Still stricken by that kiss, unsure how to explain the name, Pasquale simply pointed to the manuscript in her hand. “Him.”
She nodded and looked around again at the tiny village, at the rocks and cliffs around them. “Can I ask, Pasquale . . . what it’s like, living here?”
And this time he had no hesitation in coming up with the proper English word. “Lonely,” Pasquale said.
Pasquale’s father, Carlo, came from a long line of restaurateurs in Florence, and he had always assumed that his sons would follow him in the business. But his oldest, the dashing, jet-haired Roberto, dreamed of being a flier, and in the run-up to World War II he had dashed off to join the regia aeronautica. Roberto did indeed get to fly—three times before his rickety Saetta fighter stalled over North Africa and he fell from the sky like a shot bird.

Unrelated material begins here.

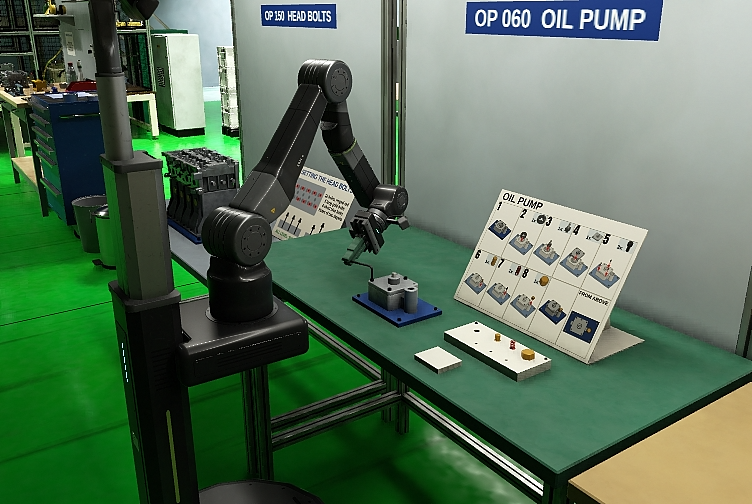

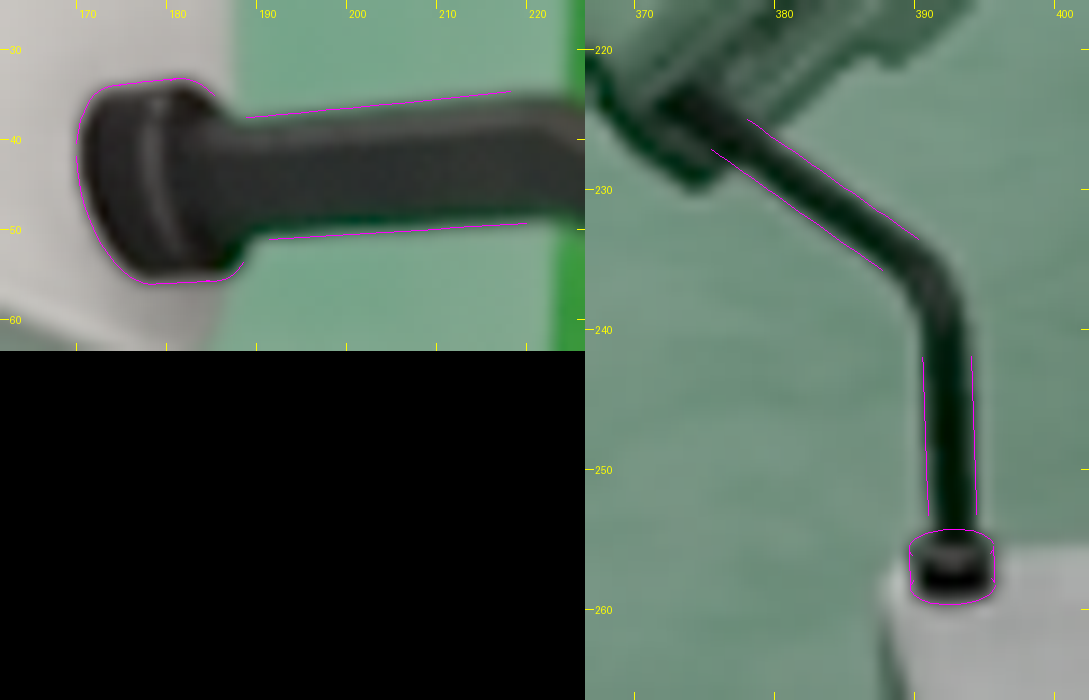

Vowing revenge, the Tursis’ other son, Guido, volunteered for the infantry, sending Carlo into a despairing rage: “If you truly want vengeance, forget the British and go kill the mechanic who let your brother fly that rusty bucket of shit.” But Guido was insistent, and he trucked off with the rest of the Eighth Army’s elite expeditionary force, sent by Mussolini as proof that Italy would do its part to help the Nazis invade Russia. (Bunnies off to eat a black bear, Carlo said.)
It was while comforting his wife over Roberto’s death that the forty-one-year-old Carlo had somehow mustered one last, good seed and passed it on to the thirty-nine-year-old Antonia. At first she disbelieved her condition, then assumed it was temporary (she’d been plagued by miscarriages after her first two). Then, as her belly ballooned, Antonia saw her wartime pregnancy as a sure sign from God that Guido would survive. She named her blue-eyed bambino miracolo Pasquale, Italian for Passover, to honor this deal with God—that the plague of violence sweeping the world would pass over the rest of her family.
But Guido died, too, shot through the throat in the icy meat-fields outside Stalingrad in the winter of ’42. His parents, now ruined by grief, wanted only to hide from the world, and to protect their miracle boy from such insanity. So Carlo sold his stake in the family business to some cousins and bought the tiny Pensione di San Pietro in the most remote place he could find, Porto Vergogna. And there they hid from the world.